26-28 William Street, Cookstown, is a rendered end-of-terrace two-storey house and shop built around 1830, forming part of a long row of mixed terrace buildings along the eastern side of William Street in the commercial centre of Cookstown. It is roughly rectangular in plan, with a single-storey lean-to to the rear and a further single-storey flat-roofed outbuilding, also to the rear, built around 1897. The building is a well-composed example of a late Georgian house whose ground floor was converted to commercial use during the Victorian era. Its modest scale and simple proportions are characteristic of the type, and it contributes significantly to the early 19th-century character of the street scene.

The front (west) elevation faces the street and is finished in painted render. The rear elevation is unpainted render. The roof is pitched and slated, with cast-iron rainwater goods.
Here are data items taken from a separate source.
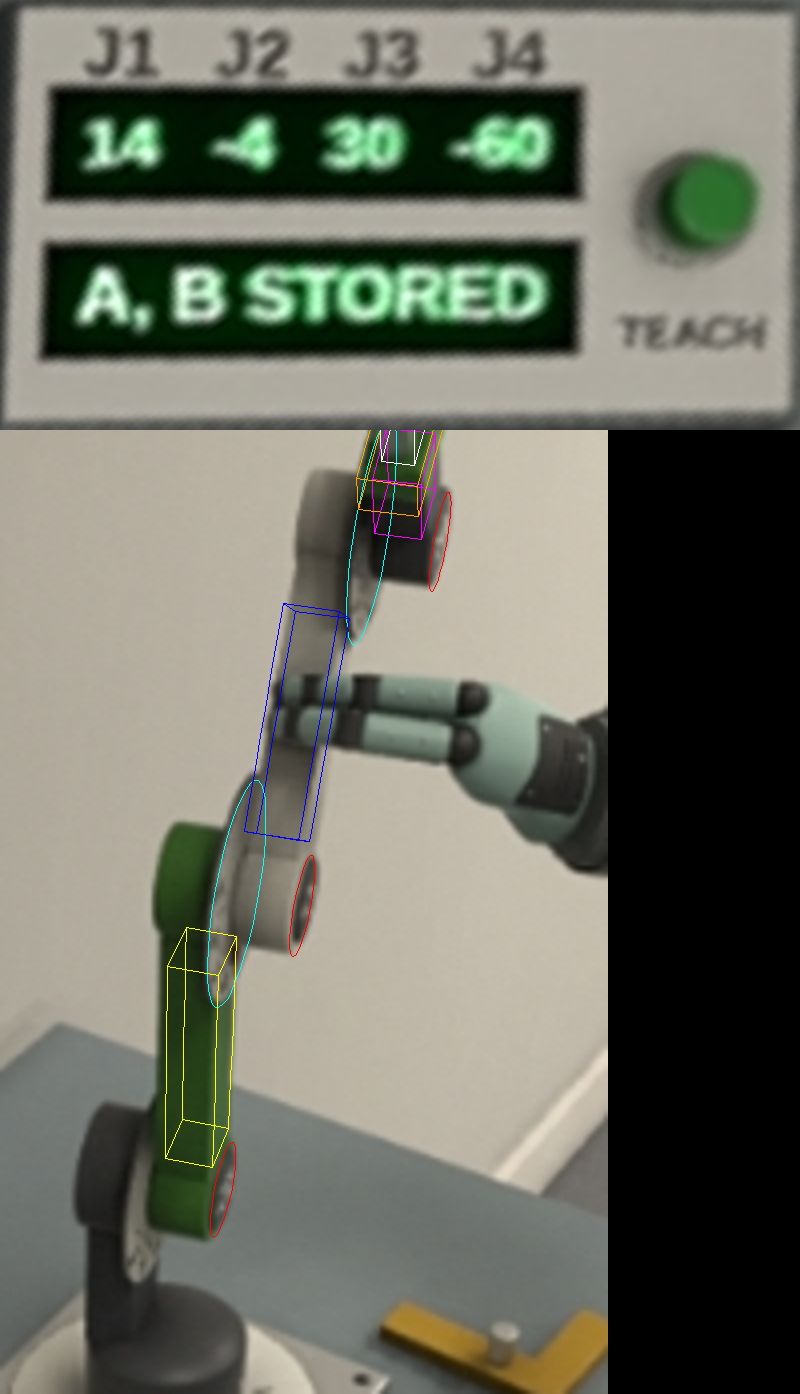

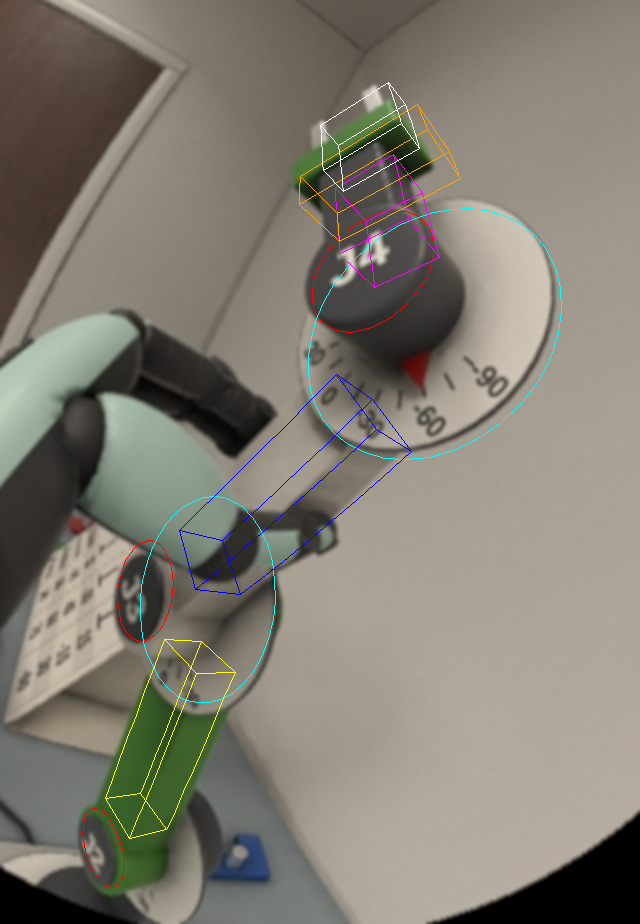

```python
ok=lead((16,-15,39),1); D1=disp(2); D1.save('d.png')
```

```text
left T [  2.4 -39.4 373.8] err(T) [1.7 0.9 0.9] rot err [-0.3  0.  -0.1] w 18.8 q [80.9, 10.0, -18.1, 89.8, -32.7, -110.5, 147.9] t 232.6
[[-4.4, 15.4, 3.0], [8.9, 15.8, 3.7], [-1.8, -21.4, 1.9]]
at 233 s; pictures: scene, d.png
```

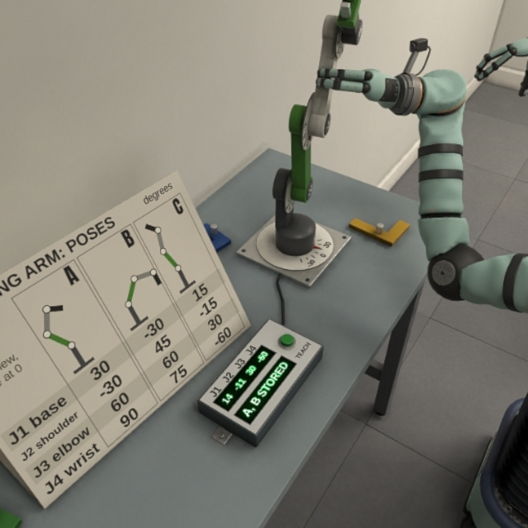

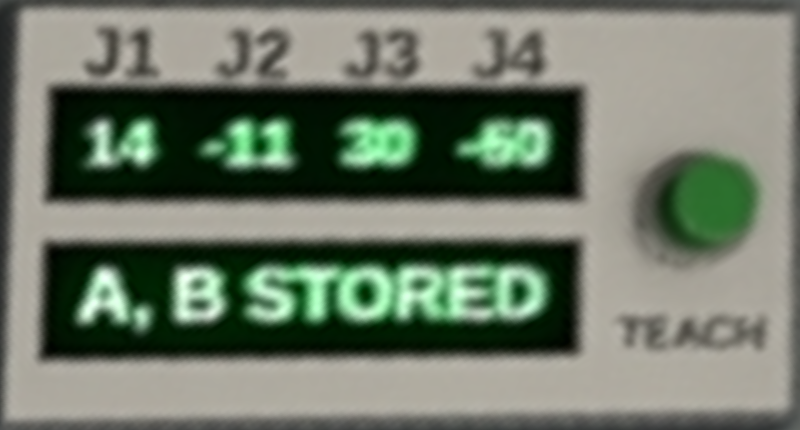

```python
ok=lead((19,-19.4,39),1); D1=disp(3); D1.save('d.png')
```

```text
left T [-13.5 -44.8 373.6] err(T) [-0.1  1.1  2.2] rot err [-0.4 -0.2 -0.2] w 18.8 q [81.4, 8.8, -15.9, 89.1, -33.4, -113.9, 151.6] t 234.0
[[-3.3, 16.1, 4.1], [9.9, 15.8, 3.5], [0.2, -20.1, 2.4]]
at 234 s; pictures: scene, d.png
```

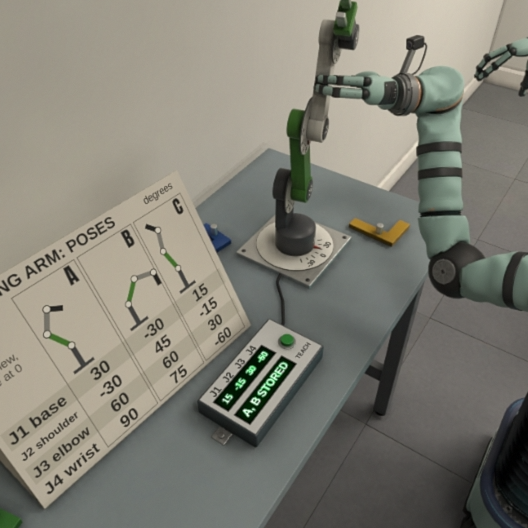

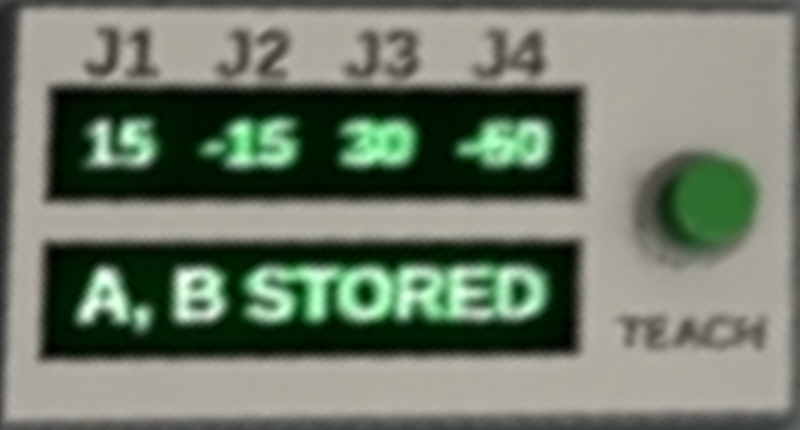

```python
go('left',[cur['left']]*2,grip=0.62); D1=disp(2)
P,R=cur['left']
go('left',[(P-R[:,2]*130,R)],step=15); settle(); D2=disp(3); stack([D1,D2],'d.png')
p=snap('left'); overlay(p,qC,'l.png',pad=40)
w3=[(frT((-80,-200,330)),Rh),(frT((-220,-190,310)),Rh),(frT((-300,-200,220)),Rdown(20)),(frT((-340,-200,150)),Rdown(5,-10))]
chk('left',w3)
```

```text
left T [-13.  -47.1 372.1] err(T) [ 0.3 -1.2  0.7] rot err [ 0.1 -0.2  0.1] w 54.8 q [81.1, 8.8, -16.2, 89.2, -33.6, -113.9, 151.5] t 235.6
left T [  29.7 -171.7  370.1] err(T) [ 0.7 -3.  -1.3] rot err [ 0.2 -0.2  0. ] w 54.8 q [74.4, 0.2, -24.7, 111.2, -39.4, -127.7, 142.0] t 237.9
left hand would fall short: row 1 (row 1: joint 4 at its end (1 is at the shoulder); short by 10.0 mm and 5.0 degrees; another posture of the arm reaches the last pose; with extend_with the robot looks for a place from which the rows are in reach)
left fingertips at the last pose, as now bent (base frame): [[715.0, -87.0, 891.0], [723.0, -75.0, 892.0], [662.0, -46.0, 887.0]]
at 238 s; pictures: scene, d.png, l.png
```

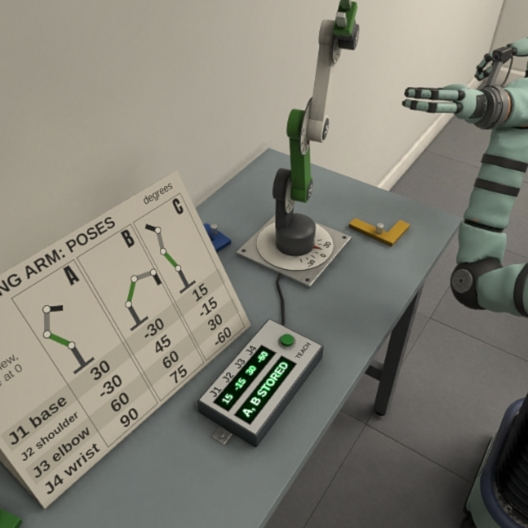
At ground floor level, the front elevation is divided between a shopfront to the right and a house door to the left. The shopfront has a recessed central doorway with a glazed and panelled timber door and an overlight above. To each side of the doorway are large shop windows in aluminium framing, set on rendered stall risers. Painted and panelled timber pilasters flank each side of the shopfront and are surmounted by carved timber console brackets with floral and leaf motifs, above which projects a carved timber cornice. The shopfront is topped by a decorative painted timber fascia with a continuous guilloche moulding at its base and a carved timber dentilled course above. The signboard has raised typeface. The house door to the left is square-headed, with a timber panelled door and an overlight, and has matching pilasters to each side. The entire shopfront is surmounted by a projecting modern canopy.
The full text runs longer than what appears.